L'éco de Marc Tempelman

Fifty Shades of Green - l'éco de Marc Tempelman #6

Fifty Shades of Green - l'éco de Marc Tempelman #6

Nous accueillons Marc Tempelman, un des co-fondateurs de la FinTech Cashbee, qui aide les Européens à épargner plus et mieux. Nous discutons toutes les semaines de finance.

Je pensais que nous pourrions échanger aujourd’hui sur les placements « verts », dit ISR, pour Investissement Socialement Responsable.

Très bien, c’est vrai que le sujet intéresse de plus en plus d’épargnants. Comment donner du sens à son épargne. Un vrai casse-tête !

Exactement. Si le concept du placement durable est simple, la pratique est plus complexe, car la première question qui se pose est comment nous pouvons identifier ces fameux placements responsables. Pour répondre à cette demande, l’industrie financière, toujours prête à se réinventer, a donné naissance à des labels. Les plus importants étant la notation ESG, pour Environnement, Social et Gouvernance, souvent traduit par l’abréviation ISR en France.

Alors justement, qui attribue les notes en matière de protection de la planète ou d’équité sociale ? Dit autrement, comment être certain que tel ou tel placement est réellement aussi responsable qu’il le prétend ?

C’est la vraie bonne question.

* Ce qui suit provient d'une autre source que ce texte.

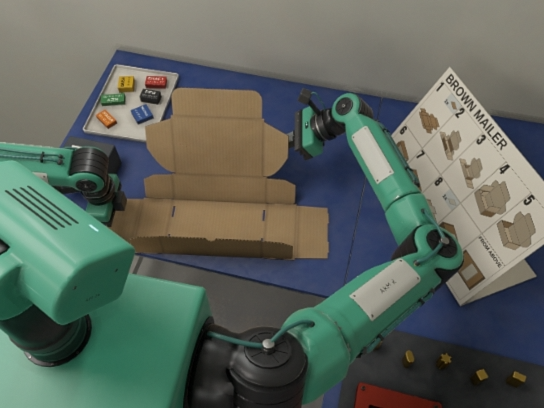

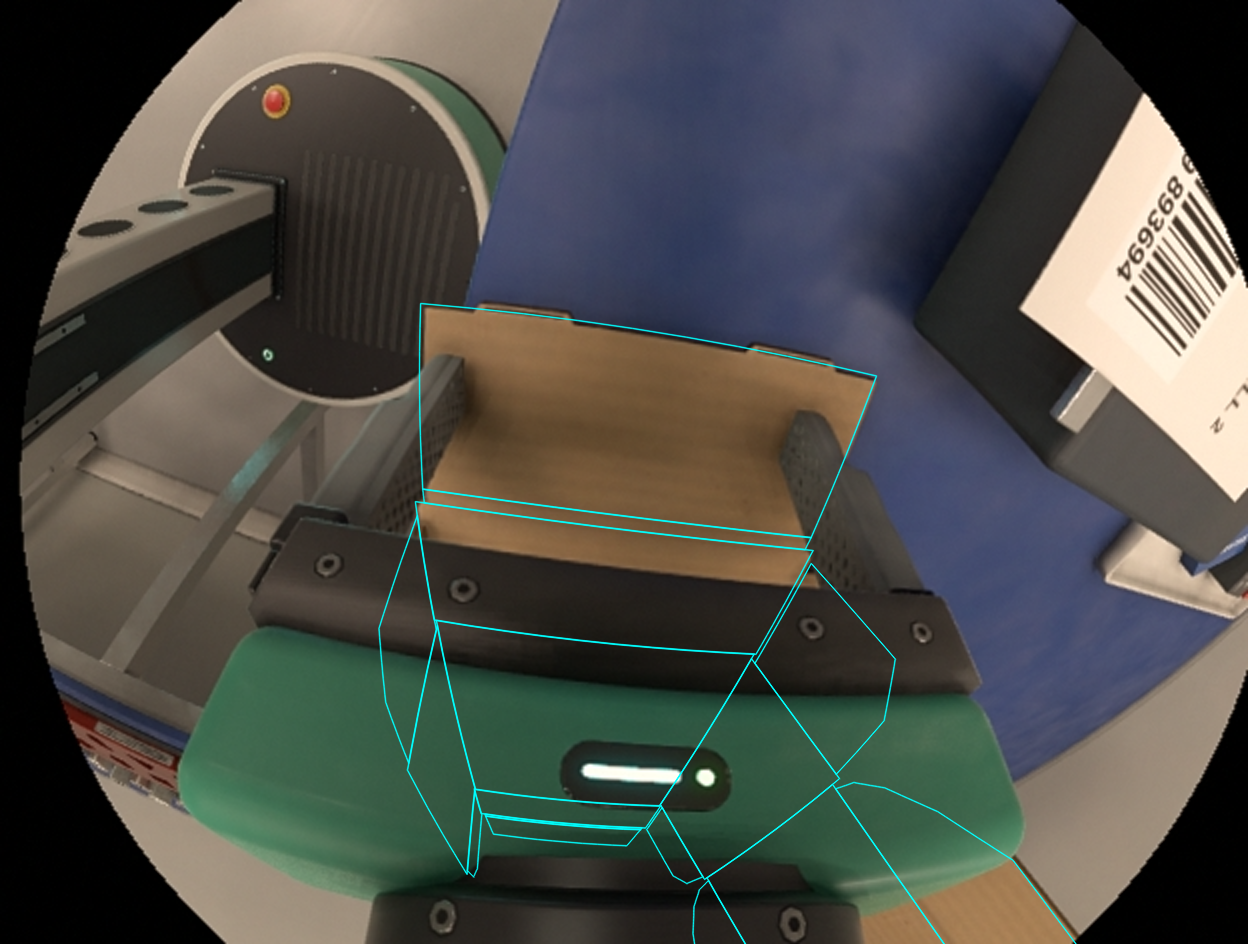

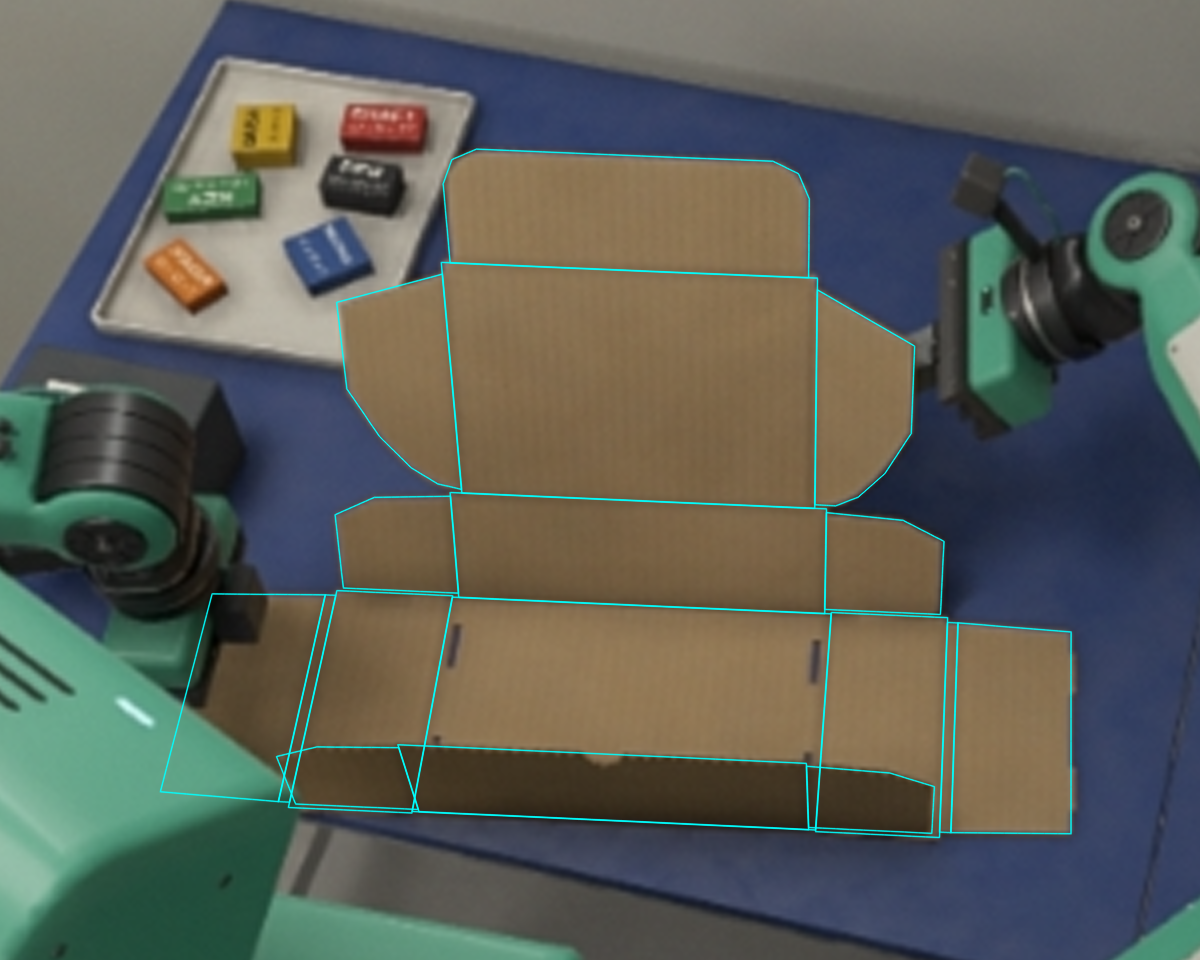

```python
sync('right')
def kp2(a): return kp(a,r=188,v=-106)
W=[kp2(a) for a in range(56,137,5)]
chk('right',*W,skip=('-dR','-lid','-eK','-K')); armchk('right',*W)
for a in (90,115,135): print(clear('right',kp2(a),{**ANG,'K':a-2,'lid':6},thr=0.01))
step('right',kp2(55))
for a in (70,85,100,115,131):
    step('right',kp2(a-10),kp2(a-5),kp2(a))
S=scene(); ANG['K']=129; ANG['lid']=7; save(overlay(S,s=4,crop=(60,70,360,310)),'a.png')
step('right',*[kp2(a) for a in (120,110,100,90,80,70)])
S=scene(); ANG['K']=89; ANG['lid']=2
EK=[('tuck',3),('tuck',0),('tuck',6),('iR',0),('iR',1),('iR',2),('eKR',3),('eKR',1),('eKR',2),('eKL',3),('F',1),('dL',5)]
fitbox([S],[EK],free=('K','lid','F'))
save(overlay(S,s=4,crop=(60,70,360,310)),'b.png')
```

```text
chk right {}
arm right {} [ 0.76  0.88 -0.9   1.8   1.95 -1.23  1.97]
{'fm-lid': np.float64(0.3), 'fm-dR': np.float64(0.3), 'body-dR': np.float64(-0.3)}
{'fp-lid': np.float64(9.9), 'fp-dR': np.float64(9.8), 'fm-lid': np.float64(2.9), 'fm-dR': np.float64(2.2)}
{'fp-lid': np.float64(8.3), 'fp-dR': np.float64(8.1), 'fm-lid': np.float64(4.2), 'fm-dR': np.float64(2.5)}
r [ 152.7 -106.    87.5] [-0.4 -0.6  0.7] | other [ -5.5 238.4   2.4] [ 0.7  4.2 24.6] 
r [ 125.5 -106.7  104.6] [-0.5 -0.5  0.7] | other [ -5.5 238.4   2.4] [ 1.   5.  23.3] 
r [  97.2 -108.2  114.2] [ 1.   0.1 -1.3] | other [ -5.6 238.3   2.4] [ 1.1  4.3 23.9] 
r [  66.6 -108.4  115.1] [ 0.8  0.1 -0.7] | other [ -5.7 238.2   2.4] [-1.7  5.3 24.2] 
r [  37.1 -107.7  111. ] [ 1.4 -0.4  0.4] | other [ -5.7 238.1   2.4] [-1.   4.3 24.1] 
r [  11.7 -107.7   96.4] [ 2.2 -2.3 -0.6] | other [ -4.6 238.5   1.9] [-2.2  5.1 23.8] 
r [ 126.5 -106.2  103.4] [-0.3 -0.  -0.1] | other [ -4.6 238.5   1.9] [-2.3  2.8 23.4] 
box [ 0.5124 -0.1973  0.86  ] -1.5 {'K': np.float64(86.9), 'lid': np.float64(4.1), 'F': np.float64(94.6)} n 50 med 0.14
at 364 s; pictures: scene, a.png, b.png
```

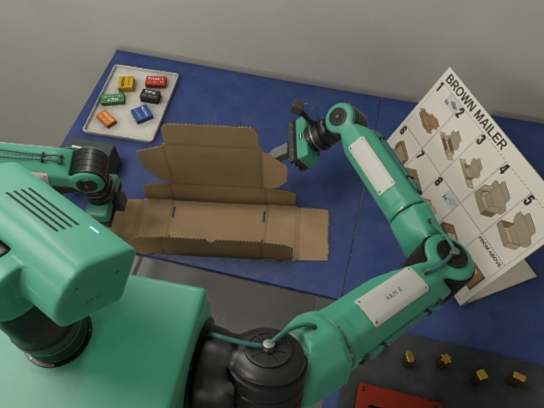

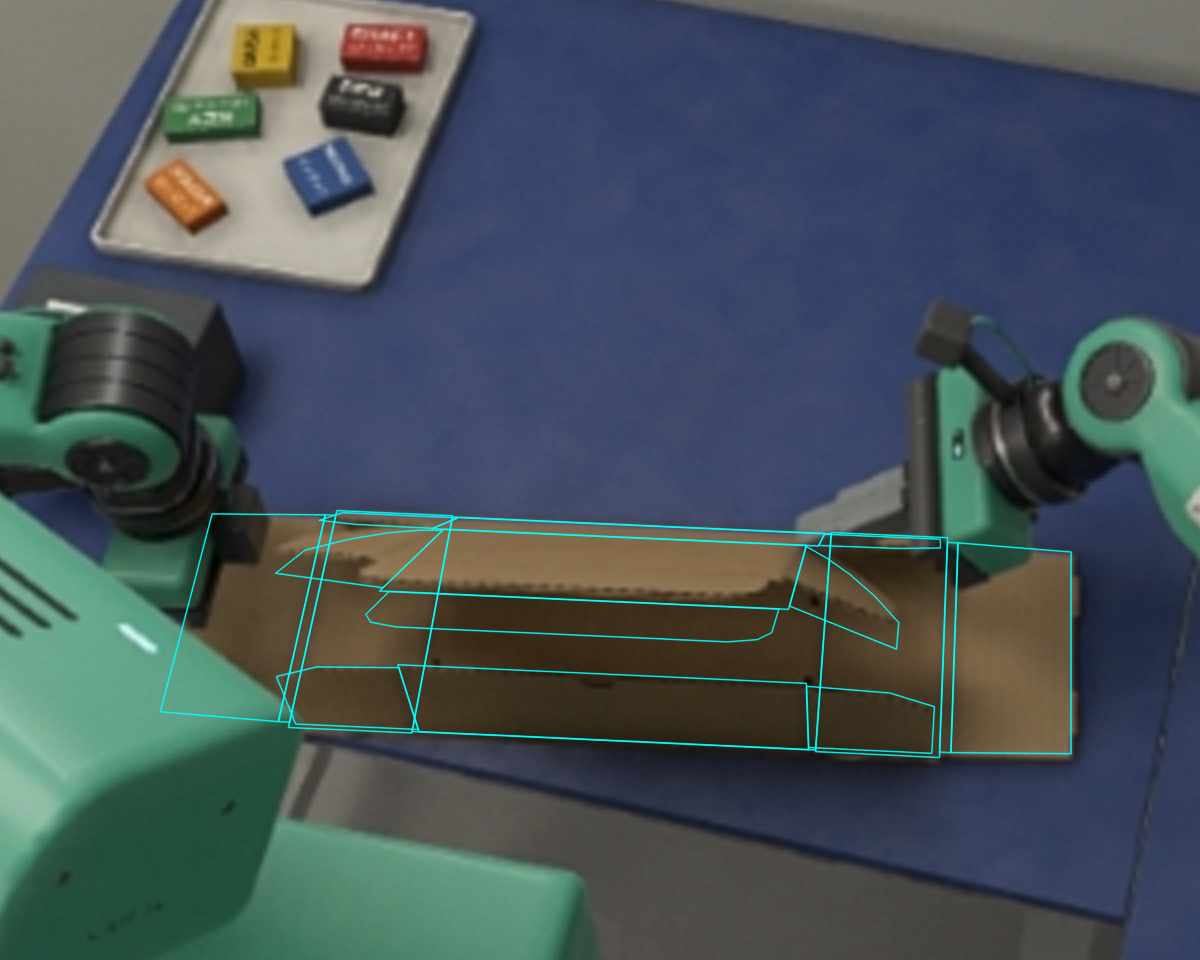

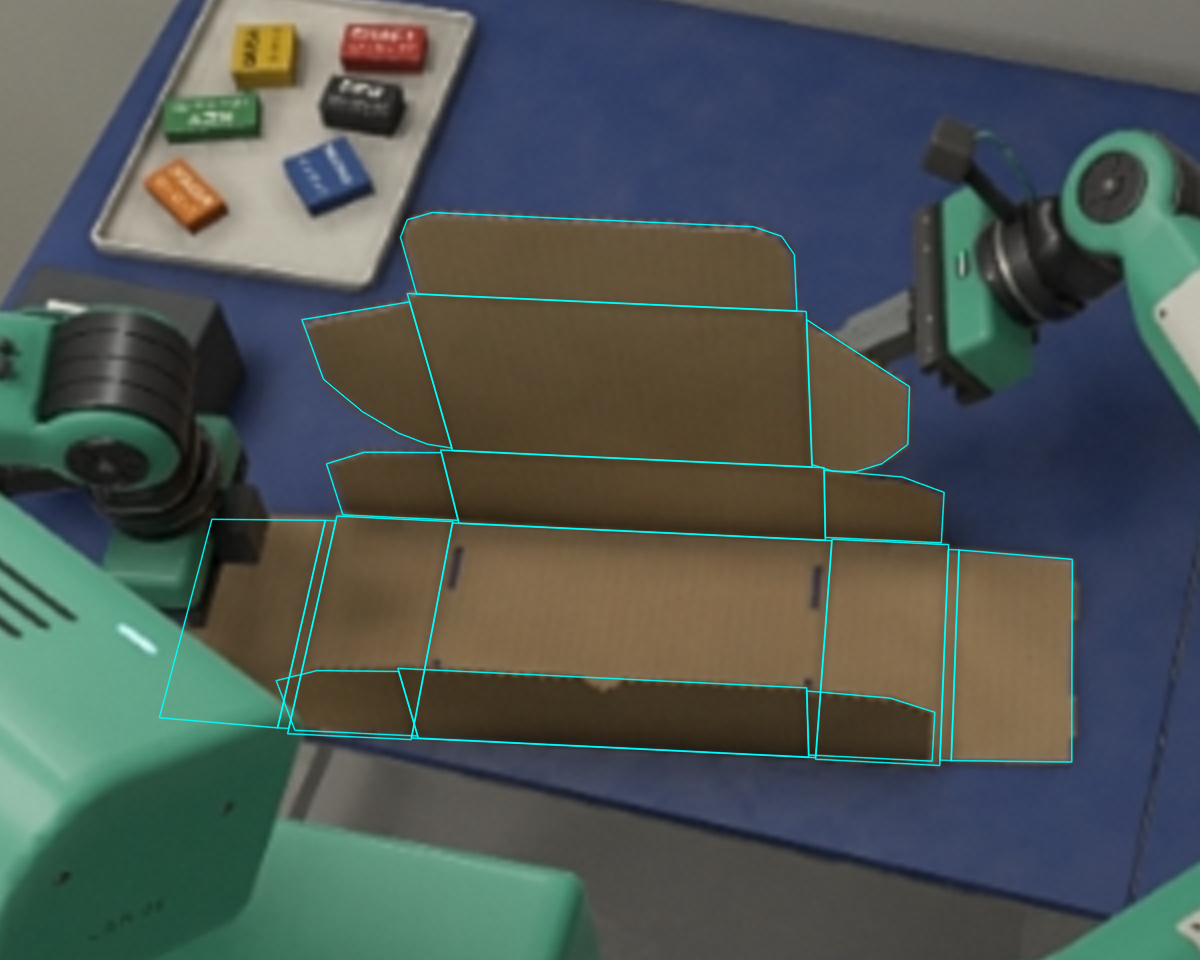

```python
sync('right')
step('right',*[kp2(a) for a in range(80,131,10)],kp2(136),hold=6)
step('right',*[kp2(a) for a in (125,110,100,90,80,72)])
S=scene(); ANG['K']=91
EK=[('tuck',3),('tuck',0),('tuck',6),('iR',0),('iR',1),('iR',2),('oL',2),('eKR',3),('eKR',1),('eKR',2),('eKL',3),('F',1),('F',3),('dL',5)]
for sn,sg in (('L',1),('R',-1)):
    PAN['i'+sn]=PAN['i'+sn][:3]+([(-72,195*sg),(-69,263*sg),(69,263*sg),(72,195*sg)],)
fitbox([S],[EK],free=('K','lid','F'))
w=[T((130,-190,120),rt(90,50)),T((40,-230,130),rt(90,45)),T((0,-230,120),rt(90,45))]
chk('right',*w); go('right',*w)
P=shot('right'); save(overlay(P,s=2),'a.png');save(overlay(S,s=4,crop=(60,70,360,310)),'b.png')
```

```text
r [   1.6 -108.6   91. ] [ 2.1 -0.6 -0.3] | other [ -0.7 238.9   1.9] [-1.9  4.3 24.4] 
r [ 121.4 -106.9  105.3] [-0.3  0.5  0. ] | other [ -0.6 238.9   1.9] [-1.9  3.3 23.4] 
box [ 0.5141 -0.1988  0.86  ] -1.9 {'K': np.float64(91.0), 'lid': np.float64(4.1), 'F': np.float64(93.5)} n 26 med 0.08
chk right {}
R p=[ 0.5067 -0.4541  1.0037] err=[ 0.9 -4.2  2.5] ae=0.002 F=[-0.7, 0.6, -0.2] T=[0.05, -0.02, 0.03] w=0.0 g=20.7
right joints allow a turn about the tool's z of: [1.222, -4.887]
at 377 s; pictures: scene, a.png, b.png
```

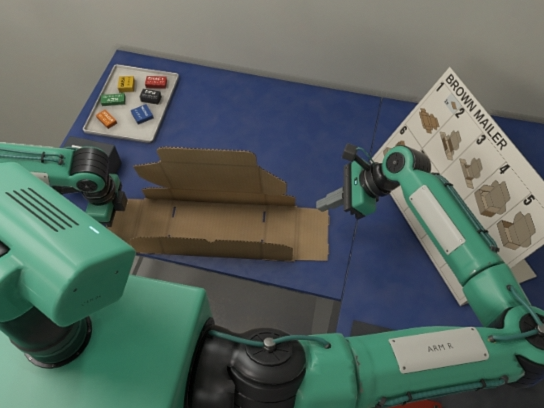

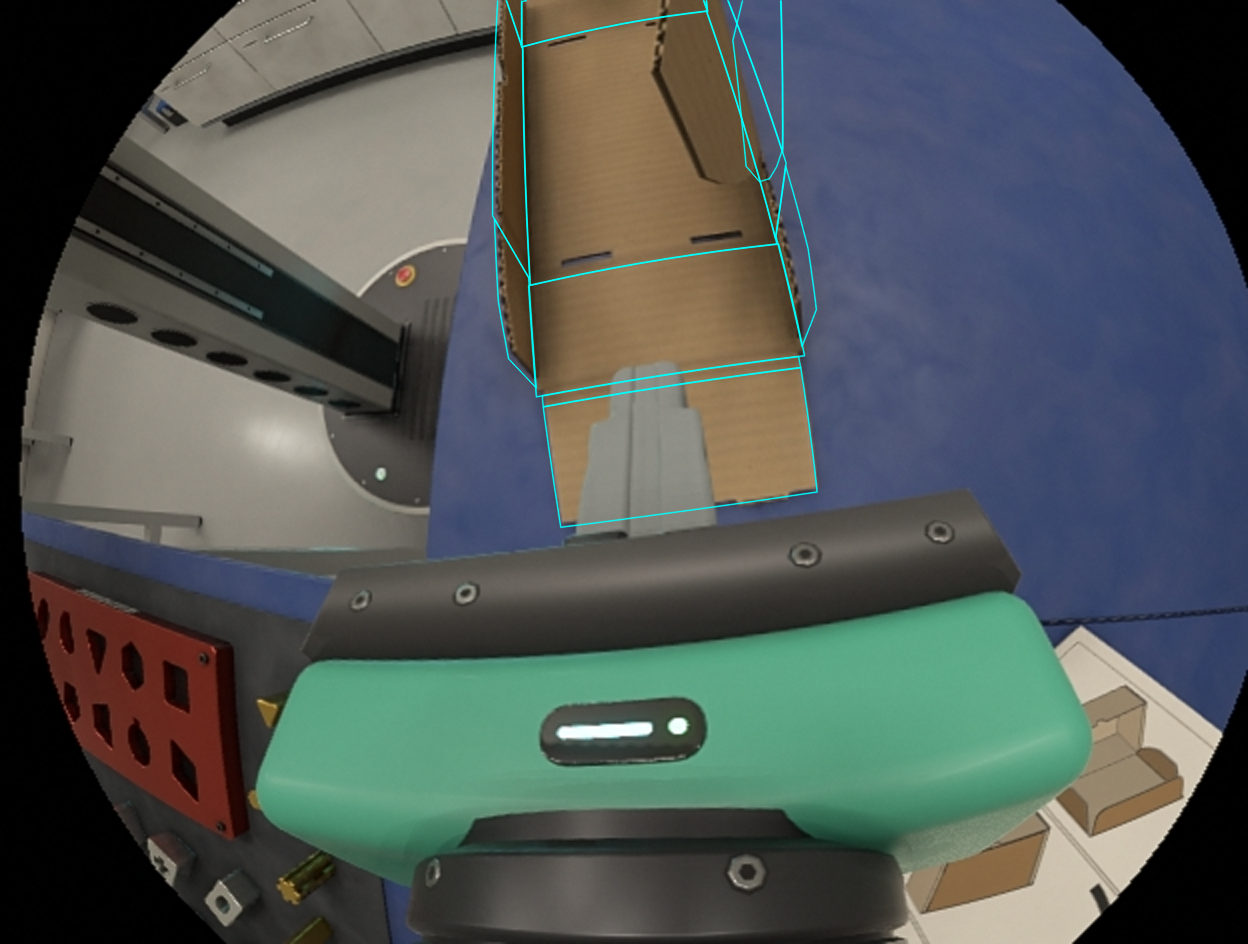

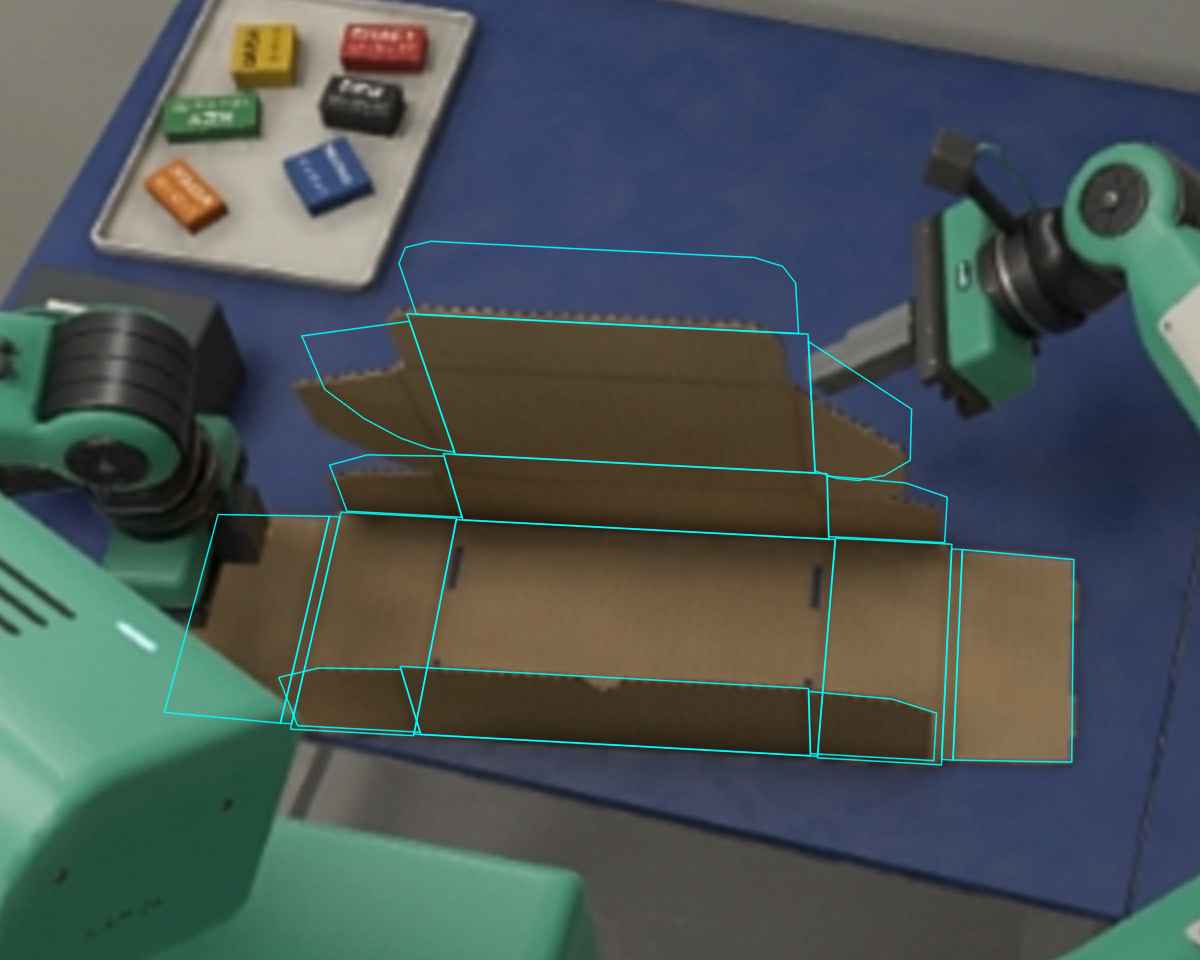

Pour y répondre, des dizaines d’agences de notations, d’associations et de “think tanks” se font concurrence et proposent leurs systèmes de notation pour juger de la qualité des engagements responsables.

De gros progrès ont été faits sur le plan environnemental. Ce sont notamment les principes posés par l’association internationale des marchés de capitaux qui se sont imposés comme la référence du marché.

Ces principes ont permis de standardiser les émissions obligataires dites “vertes” et de faciliter la tâche des agences de notation spécialisées — sortes de Guides Michelins de l’investissement. Et comme le Guide Rouge, elles attribuent aujourd’hui des notes, qui distinguent les placements trois étoiles de ceux qui ne sont pas au niveau.

Et ça marche comment dans la pratique ?

Prenons l’exemple du producteur de saumon norvégien Grieg Seafood. En juin 2020, cette entreprise s’est endettée pour 100 millions d’euros de dette « verte ». Cette dette a obtenu la note de “Vert Moyen” selon l’agence de notation Cicero, experte dans le domaine ESG.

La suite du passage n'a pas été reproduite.